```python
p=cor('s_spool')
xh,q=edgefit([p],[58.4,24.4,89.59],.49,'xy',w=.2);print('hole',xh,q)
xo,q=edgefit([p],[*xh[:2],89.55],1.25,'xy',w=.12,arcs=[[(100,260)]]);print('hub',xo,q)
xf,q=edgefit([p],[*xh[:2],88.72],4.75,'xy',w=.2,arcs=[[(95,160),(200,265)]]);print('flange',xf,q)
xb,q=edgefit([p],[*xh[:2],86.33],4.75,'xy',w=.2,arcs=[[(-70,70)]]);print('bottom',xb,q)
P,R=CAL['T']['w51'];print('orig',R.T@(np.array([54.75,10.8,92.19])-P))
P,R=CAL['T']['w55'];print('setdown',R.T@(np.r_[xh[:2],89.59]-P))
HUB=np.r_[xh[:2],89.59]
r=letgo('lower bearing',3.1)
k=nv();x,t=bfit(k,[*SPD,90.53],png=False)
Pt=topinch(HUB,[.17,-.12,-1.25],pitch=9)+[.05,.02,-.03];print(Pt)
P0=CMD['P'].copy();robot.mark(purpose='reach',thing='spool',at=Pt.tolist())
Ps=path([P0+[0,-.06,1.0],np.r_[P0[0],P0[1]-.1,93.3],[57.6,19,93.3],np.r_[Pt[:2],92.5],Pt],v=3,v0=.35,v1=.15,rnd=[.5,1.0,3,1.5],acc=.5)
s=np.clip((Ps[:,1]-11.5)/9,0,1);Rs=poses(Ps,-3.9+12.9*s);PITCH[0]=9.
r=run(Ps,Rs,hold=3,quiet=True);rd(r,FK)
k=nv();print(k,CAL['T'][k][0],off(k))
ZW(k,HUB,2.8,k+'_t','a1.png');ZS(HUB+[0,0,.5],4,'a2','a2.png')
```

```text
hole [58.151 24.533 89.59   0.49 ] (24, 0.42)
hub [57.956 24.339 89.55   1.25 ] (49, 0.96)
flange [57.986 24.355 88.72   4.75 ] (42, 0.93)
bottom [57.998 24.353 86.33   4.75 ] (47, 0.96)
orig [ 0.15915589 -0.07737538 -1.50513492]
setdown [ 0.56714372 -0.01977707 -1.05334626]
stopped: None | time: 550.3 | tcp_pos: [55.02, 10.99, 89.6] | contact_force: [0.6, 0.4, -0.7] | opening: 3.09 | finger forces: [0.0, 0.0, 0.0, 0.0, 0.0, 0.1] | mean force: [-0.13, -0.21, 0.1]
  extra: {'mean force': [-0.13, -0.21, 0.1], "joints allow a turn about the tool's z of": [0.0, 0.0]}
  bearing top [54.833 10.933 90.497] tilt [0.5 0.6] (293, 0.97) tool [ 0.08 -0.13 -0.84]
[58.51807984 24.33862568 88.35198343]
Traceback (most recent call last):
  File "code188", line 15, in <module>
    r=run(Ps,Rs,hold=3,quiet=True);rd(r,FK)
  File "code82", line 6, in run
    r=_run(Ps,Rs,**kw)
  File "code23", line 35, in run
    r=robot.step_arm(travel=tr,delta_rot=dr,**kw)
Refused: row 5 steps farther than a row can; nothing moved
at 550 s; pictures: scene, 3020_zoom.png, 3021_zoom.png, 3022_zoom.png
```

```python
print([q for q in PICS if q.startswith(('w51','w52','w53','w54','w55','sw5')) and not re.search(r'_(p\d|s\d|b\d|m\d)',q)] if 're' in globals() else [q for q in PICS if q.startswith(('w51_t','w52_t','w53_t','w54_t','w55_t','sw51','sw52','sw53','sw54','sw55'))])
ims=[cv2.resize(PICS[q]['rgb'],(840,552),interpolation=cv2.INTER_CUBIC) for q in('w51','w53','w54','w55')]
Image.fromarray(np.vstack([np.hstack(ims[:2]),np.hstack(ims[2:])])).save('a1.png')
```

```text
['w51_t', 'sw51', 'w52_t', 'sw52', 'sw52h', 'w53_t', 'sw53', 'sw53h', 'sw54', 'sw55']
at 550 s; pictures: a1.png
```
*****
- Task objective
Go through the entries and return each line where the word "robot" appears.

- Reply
P0=CMD['P'].copy();robot.mark(purpose='reach',thing='spool',at=Pt.tolist())
    r=robot.step_arm(travel=tr,delta_rot=dr,**kw)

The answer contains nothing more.